Précarité étudiante : une partie de Lyon 2 bloquée ce mercredi

Les étudiants se sont mobilisés le 12 novembre à Lyon. Les étudiants se sont mobilisés le 12 novembre à Lyon.[PHILIPPE DESMAZES / AFP]

Une partie de la faculté de Lyon 2 a été bloquée ce mercredi. Un blocage qui fait suite à la tentative de suicide d'un étudiant lyonnais vendredi et des mobilisations de mardi.

Le campus Porte des Alpes de Lyon 2, situé à Bron, n'a pu accueillir de cours ce mercredi.

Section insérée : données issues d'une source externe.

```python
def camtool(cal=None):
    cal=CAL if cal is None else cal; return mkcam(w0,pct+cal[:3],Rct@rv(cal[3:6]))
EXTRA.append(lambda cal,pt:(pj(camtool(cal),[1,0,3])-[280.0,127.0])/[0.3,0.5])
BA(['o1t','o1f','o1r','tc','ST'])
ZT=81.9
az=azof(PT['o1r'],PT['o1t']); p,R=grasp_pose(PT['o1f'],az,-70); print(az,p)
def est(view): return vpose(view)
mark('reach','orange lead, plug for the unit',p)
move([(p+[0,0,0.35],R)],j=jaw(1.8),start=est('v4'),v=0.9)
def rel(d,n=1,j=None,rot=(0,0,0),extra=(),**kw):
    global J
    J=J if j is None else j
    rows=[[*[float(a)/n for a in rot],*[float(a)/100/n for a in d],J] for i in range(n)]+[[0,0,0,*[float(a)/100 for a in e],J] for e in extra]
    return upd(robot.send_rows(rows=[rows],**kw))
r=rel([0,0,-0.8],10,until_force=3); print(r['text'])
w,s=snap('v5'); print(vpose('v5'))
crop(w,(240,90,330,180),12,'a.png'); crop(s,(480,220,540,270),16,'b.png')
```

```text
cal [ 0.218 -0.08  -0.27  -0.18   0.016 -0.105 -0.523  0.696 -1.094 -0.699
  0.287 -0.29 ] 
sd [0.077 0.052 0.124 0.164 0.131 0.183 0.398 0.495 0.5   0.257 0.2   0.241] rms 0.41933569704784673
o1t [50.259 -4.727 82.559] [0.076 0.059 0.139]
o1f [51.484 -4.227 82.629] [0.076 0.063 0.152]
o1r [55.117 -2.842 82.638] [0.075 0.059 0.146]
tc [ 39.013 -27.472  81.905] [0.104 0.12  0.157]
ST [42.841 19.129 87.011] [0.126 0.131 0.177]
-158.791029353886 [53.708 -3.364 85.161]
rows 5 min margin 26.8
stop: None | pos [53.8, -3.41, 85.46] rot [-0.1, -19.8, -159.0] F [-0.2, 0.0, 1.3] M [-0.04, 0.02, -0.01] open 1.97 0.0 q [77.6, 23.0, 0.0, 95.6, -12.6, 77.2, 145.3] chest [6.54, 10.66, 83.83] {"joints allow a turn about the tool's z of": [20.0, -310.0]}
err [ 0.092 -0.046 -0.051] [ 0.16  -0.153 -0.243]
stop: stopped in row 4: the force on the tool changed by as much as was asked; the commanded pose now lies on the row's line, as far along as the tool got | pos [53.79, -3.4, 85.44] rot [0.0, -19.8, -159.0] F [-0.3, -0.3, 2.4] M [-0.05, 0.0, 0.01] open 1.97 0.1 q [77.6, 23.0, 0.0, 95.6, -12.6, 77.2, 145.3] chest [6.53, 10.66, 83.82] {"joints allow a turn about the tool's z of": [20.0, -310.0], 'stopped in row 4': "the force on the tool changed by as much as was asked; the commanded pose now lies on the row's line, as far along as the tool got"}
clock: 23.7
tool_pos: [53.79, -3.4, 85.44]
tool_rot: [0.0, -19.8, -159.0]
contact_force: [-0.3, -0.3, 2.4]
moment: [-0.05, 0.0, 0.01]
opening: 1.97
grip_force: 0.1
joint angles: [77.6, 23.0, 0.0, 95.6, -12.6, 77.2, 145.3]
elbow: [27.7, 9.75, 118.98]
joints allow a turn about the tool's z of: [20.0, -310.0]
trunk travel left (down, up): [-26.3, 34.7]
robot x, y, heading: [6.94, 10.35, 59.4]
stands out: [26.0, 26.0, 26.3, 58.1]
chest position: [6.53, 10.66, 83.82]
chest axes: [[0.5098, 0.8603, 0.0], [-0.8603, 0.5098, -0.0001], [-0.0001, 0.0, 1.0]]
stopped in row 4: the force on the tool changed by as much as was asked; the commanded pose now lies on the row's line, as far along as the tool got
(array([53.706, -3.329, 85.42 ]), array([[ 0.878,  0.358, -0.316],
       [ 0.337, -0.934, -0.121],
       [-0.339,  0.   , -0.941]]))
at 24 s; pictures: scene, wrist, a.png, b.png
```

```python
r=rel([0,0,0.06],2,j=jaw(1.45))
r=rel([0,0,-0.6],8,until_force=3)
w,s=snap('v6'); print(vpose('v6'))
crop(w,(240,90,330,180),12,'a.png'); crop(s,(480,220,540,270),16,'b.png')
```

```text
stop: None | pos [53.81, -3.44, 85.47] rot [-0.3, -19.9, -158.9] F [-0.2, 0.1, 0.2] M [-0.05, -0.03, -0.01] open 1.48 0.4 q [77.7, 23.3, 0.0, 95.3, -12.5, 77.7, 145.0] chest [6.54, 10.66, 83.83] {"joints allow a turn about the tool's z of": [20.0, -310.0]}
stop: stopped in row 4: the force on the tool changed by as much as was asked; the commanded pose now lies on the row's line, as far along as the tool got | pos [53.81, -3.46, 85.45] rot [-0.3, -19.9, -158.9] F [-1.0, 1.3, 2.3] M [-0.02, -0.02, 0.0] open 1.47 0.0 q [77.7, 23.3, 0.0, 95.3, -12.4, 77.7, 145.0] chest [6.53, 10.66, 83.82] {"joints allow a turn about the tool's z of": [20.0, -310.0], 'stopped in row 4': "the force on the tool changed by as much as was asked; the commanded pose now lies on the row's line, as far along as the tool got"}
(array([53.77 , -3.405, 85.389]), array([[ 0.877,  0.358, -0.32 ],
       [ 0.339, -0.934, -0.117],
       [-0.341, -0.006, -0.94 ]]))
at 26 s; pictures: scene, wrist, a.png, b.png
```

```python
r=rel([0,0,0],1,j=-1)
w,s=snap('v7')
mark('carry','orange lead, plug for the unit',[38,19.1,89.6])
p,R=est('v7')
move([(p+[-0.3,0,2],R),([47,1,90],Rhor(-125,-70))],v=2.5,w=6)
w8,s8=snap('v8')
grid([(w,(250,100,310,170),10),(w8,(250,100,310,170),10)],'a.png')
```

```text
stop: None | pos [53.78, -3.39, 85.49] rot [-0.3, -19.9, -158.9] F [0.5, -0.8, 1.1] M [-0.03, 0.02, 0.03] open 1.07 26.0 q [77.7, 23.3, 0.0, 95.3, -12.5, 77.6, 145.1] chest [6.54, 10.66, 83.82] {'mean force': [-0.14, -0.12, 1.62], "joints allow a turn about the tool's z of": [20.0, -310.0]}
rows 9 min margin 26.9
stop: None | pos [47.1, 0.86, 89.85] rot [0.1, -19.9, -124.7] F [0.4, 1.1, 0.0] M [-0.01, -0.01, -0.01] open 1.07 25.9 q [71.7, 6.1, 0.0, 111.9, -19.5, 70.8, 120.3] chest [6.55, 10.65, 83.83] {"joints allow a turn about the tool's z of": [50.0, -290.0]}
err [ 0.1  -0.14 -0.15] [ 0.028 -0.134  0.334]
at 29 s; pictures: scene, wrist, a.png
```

Le syndicat Solidaires avait appelé au blocage de l'université mardi.

 

«Ce qui justifie cette opération de blocage, c'est le refus de l'équipe de la présidence de l'université, du rectorat et du gouvernement d'entamer un dialogue avec les étudiants», a expliqué à l'AFP Bastien Pereira Besteiro, enseignant à Lyon 2 et militant de SUD-Education.

«A chaque demande de dialogue, la réponse c'est le silence. La ministre (de l'Enseignement supérieur Frédérique Vidal, ndlr) se contente de communiquer sur de petits troubles et pas sur les problèmes des étudiants, c'est simplement indécent.» Le mouvement contre la précarité étudiante va continuer s'il n'y a pas de réponse concrète du gouvernement, selon lui.

Si beaucoup de personnalités politiques s'accordent sur le fait que la précarité étudiante est un problème de société, les quelques débordements violents de la journée de mardi ont concentré les réactions.

Le gouvernement, par la voix de sa porte-parole Sibeth Ndiaye, a estimé que «rien» ne pouvait «justifier que des violences puissent être commises malgré l'événement tragique». Selon elle, «le gouvernement a évidemment pris à bras le corps le sujet de la précarité étudiante et de l'accompagnement à la réussite des études de l'ensemble des étudiants». 

«J'accuse Macron, Hollande, Sarkozy et l'UE de m'avoir tué»

Mardi, de nombreuses manifestations étudiantes avaient émaillé la journée à l'appel du syndicat Solidaires pour dénoncer la précarité des étudiants. A Lyon, un millier de personnes se sont rassemblées devant le CROUS, à l'endroit où Anas K. a tenté de s'immoler par le feu vendredi. A Lille, alors que François Hollande devait tenir une conférence, l'amphithéâtre de la faculté qui devait l'accueillir a été envahi par une centaine d'étudiants qui ont également déchiré les pages de son nouveau livre. A Paris, de nombreux étudiants se sont réunis dans la soirée ; une petite partie d'entre eux a forcé la grille du ministère de l'Enseignement supérieur en criant «Vidal démission».

Avant de passer à l'acte vendredi, Anas K. avait laissé un message sur les réseaux sociaux pour politiser son geste. «Aujourd'hui je vais commettre l'irréparable, si je vise donc le bâtiment du CROUS à Lyon, ce n'est pas pas hasard, je vise un lieu politique, le ministère de l'Enseignement supérieur et la Recherche et par extension, le gouvernement», commençait-il dans la lettre. «J'accuse Macron, Hollande, Sarkozy et l'UE de m'avoir tué en créant des incertitudes sur l'avenir de tous-tes», poursuivait-il après avoir dénoncé la perte de sa bourse. Le jeune homme est toujours entre la vie et la mort à l'hôpital. 

Dans sa dernière enquête en 2016, l'Observatoire de la vie étudiante avait recueilli les données suivantes : 22% des étudiants disaient avoir été confrontés à d'importantes difficultés financières durant l'année et 50% d'entre eux disaient avoir dû se restreindre au moins une fois depuis le début de l'année.